I have only tried the spherical coordinates, but this should work with any coordinate transformation in three dimensions. It should not be too complicated to generalize this to any dimension.

That's why I would like coordinate systems to be instances of a class, and not classes themselves. It is really uncomfortable to define a new class for every new coordinate system.
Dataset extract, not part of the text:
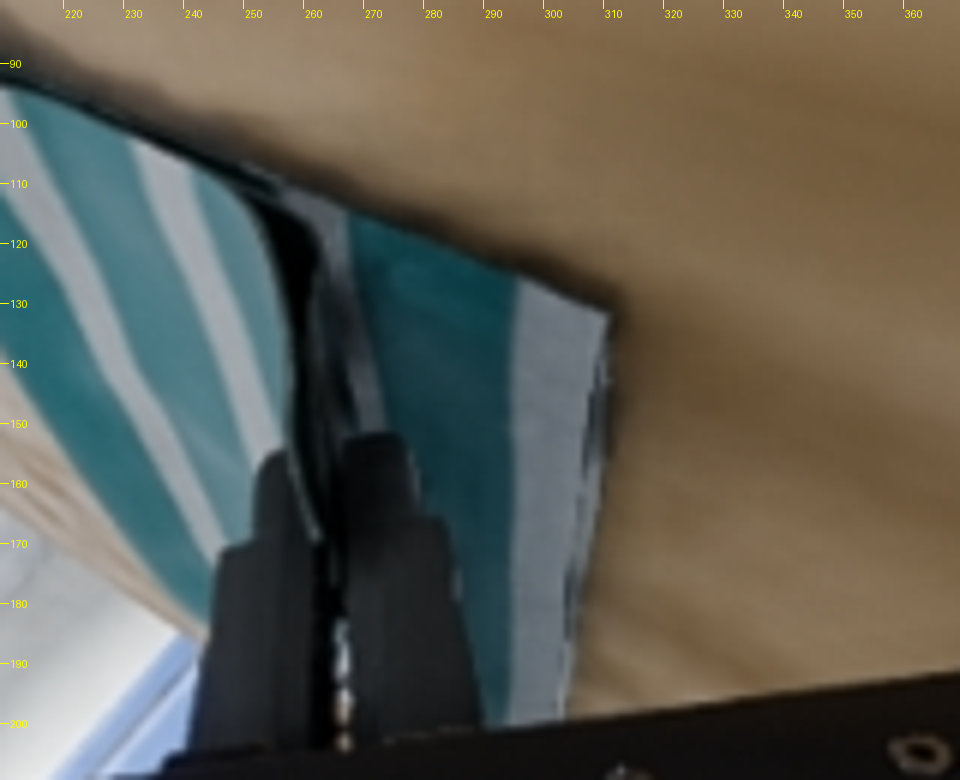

On Thursday, November 27, 2014 7:17:49 AM UTC+1, Aaron Meurer wrote:

    On Tue, Nov 25, 2014 at 1:58 AM, Francesco Bonazzi
    <franz....@gmail.com <javascript:>> wrote:
    >
    >
    > On Wednesday, November 19, 2014 11:17:24 PM UTC+1, Jason Moore
    wrote:
    >>
    >> Sachin Joglekar developed the vector package this past summer.
    I was his
    >> GSoC mentor on the project. You can check out this implemented
    of the
    >> Cartesian coordinate system:
    >>
    >>
    https://github.com/sympy/sympy/blob/master/sympy/vector/coordsysrect.py
    <https://github.com/sympy/sympy/blob/master/sympy/vector/coordsysrect.py>

    >
    >
    > In sympy.diffgeom coordinate systems are defined as instances of
    the
    > CoordSystem class, once more coordinate systems are defined, the
    > transformation rules are set using the connect_to method:
    >
    > In [1]: from sympy.diffgeom import *
    >
    > In [2]: r, theta, phi = symbols('r theta phi', positive=True)
    >
    > In [4]: M = Manifold('M', 3)
    >
    > In [5]: P = Patch('P', M)
    >
    > In [7]: rect = CoordSystem('rect', P, ['x', 'y', 'z'])
    >
    > In [8]: spherical = CoordSystem('spherical', P, ['r', 'theta',
    'phi'])
    >
    > In [9]: spherical.connect_to(rect, [r, theta, phi],
    [r*sin(phi)*cos(theta),
    > r*sin(phi)*sin(theta), r*cos(phi)], inverse=False)
    >
    >
    > I put inverse=False in the last line, because SymPy's solvers
    are unable to
    > reverse the spherical-to-rect transformation.
    >
    > Manifold and Patch are some boilerplate, Manifold specifies the
    space you're
    > considering, while Patch is a connected subspace of the
    manifold. Patch is
    > used because on some manifolds there does not exist a
    homeomorphism to a
    > coordinate system (e.g. on the sphere).
    >
    > I think that some algorithmic code could be shared between the
    vector and
    > the diffgeom modules.

    +1 to that, especially if we can avoid hard-coding things and just
    let
    solve() compute things (similar to how sympy.stats works).